Aku terpaku. Ya, aku sekarang seperti sebuah paku yang ditancapkan sangat dalam! Sangat dalam, hingga ku tak sanggup bernapas! Argh! Apa ini?! Gadis itu sudah berada tepat di hadapanku. Dia mencekikku! Dia mencekikku sekuat tenaganya. Tenaga? Apa ini namanya tenaga? Dia sama sekali tidak punya itu…
Kuhempaskan tubuh gadis itu ke kubangan itu. Ringan sekali dia, pikirku. Dan sekarang dia menatapku kembali namun dengan tatapan yang tak dapat didefinisikan oleh kamusku. Kucoba untuk membalas tatapannya.
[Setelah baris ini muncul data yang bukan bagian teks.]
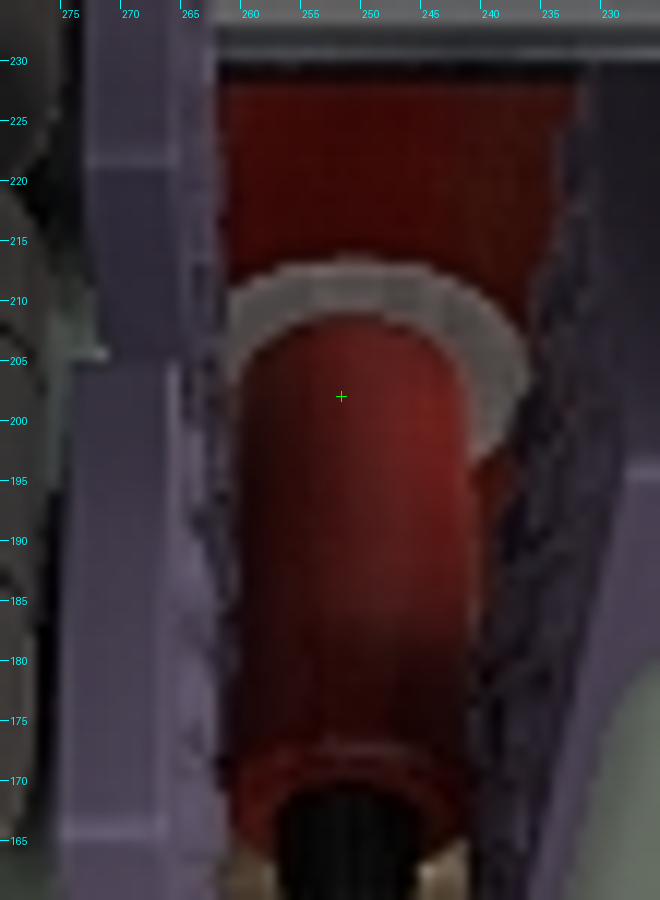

Aku pun masuk ke dalam tubuhnya melewati sela-sela matanya yang sipit.
Klik!
“Aku mengenal tubuh ini!” teriakku dalam hati. Gadis yang selama 15 tahun bersamaku. Itu dia. Dia yang telah mengorbankan segalanya untukku. Tidak! Tidak semuanya, aku berdalih. Dia tidak pernah mau menuruti kata-kataku.
Ku berusaha sekuat tenaga untuk keluar dari tubuhnya ini. Aku tak mau bertemu dengan dia lagi. Aku tak mau terkurung dalam tubuhnya. Aku tak mau mengikuti kemana tubuhnya pergi. Aku tak mau ikut menciptakan jejak langkahnya. Kucoba dan kucoba lagi untuk lepas dari tubuhnya yang harum namun membuatku ingin muntah!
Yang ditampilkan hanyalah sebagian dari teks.